Well, this beer is an oddity. No, not as weird as Gran Gas; that was a
magnificently peculiar beer. This one is
strange in a way I don’t quite care for.
The idea itself sounds like it could be tasty and I do find myself
enjoying maybe half of the bottle. What
the Millstream Brewing Company from Iowa made here is a pumpkin imperial stout,
though not an especially big one. Until
recently, Iowa law forbade brewers from making and selling beer over a certain
alcohol content, around 6.5%. This was
recently changed, and Millstream decided to push their boundaries a bit with
this 7.6% stout—strong by most standards, but fairly weak by imperial stout
standards.
The problem? “Brewed
with artificial flavor.” That phrase is
rarely seen on beer labels, and I now I can see why.

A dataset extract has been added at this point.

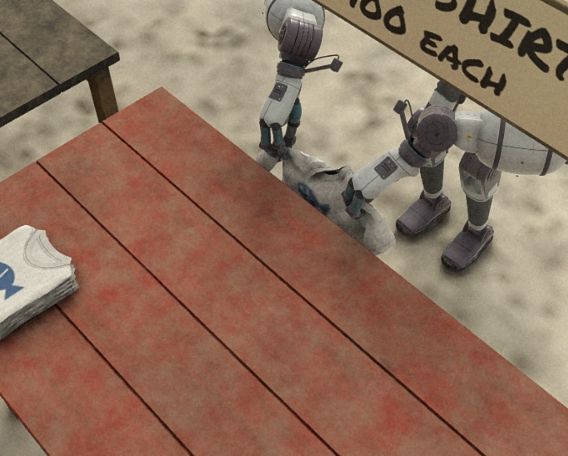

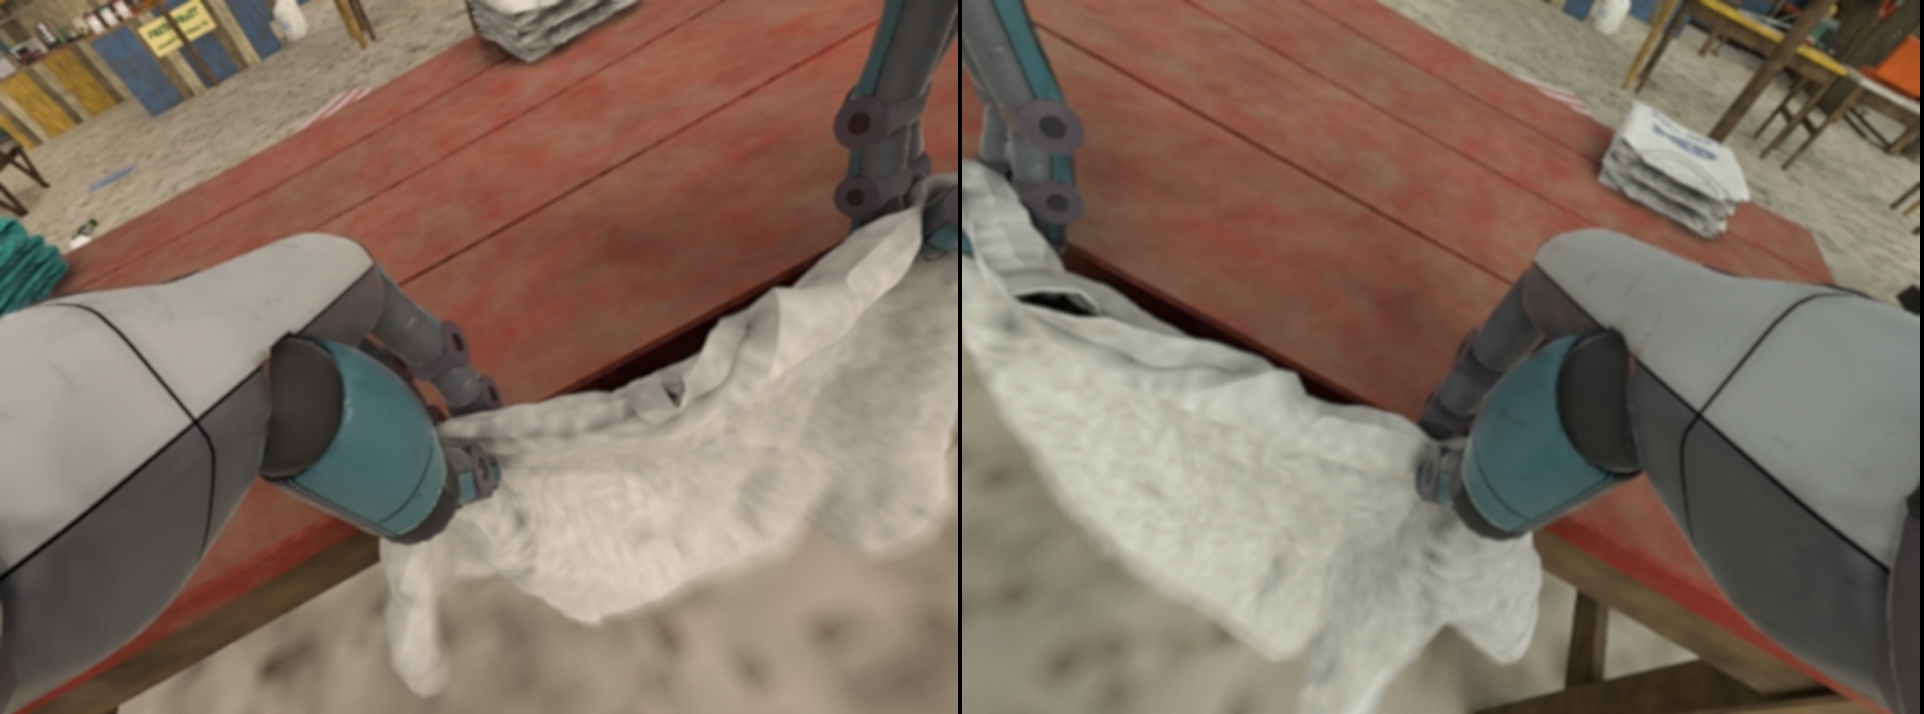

As expected, the beer pours pitch black with fairly good
head retention. Smells like
chocolate-covered pumpkin candy mixed with cherry candy. The chocolate aroma has a milk chocolate
quality to it, not the aggressive dark chocolate imperial stouts are known
for. That is fine by me; to be honest I
wish more imperial stouts were on the sweet milk chocolate side of the spectrum. Unfortunately, that candied pumpkin aroma
(which is weird and fake) coupled with the cherry candy (which is weirder and
faker) makes it too sweet. I chose the
word “candy” earlier carefully; it feels very artificial.

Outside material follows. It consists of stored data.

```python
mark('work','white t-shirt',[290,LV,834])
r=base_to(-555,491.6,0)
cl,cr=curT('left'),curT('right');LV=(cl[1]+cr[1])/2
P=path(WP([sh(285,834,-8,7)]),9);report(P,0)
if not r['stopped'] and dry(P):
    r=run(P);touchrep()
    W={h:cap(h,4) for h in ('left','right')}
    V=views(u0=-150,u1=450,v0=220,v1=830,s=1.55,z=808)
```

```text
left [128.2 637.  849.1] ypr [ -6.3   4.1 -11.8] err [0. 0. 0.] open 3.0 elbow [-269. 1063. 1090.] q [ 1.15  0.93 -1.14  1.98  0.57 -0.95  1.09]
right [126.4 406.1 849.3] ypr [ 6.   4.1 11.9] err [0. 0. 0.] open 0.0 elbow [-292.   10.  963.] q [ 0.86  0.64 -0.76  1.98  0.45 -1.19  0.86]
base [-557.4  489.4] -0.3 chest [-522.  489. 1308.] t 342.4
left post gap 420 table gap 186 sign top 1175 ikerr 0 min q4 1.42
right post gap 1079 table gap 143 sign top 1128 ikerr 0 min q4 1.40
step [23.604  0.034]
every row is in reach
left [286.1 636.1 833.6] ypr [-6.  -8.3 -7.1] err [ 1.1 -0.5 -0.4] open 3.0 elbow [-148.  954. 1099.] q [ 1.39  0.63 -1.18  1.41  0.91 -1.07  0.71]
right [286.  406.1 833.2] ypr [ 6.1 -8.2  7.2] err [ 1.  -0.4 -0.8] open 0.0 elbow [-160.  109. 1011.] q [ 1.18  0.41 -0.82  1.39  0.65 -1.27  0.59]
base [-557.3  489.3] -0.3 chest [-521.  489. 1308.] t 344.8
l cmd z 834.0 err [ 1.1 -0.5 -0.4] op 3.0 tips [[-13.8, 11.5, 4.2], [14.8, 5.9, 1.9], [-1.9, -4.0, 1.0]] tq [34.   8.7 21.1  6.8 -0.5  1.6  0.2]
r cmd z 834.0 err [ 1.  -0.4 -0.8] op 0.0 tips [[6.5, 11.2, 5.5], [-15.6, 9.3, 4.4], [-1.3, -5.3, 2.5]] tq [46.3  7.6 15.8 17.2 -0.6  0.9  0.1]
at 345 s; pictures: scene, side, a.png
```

The taste is even further out there, and worse. When it first enters the mouth I actually
think it tastes fairly good. Milk
chocolate and pumpkin flavor go together well.

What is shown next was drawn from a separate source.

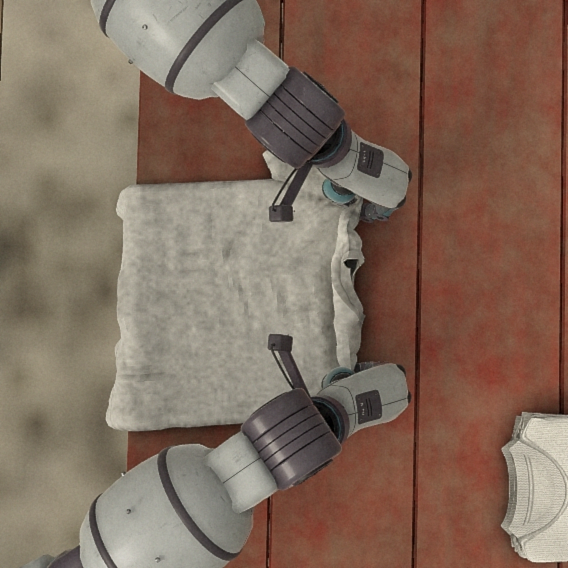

Then comes a vexing array of fake pumpkin, rotting gourd, and cherry-flavored
cough syrup. Throw some stale coffee on
top and you get a real perplexing mess. What
the hell went wrong with this beer? Why
does a beer brewed with artificial pumpkin flavor taste like actual rotting
gourds were added? Where is that cherry
flavor coming from? There aren’t any
hops to balance the sweetness out either, and weirder still there’s none of the
traditional pumpkin pie spices. Nutmeg,
cinnamon, ginger, cloves—these could have provided some spiciness to balance the
sugar.
Yikes. Like I
said, a few ounces is fine. After that,
the mold-and-cherry-covered gourd sensation starts to overpower whatever stout
or pumpkin niceties there are. I’m not
sure if the vegetables-gone-bad flavor is from a poor fermentation or the
artificial flavor, but in any event fake flavorings are not a good idea in
beer.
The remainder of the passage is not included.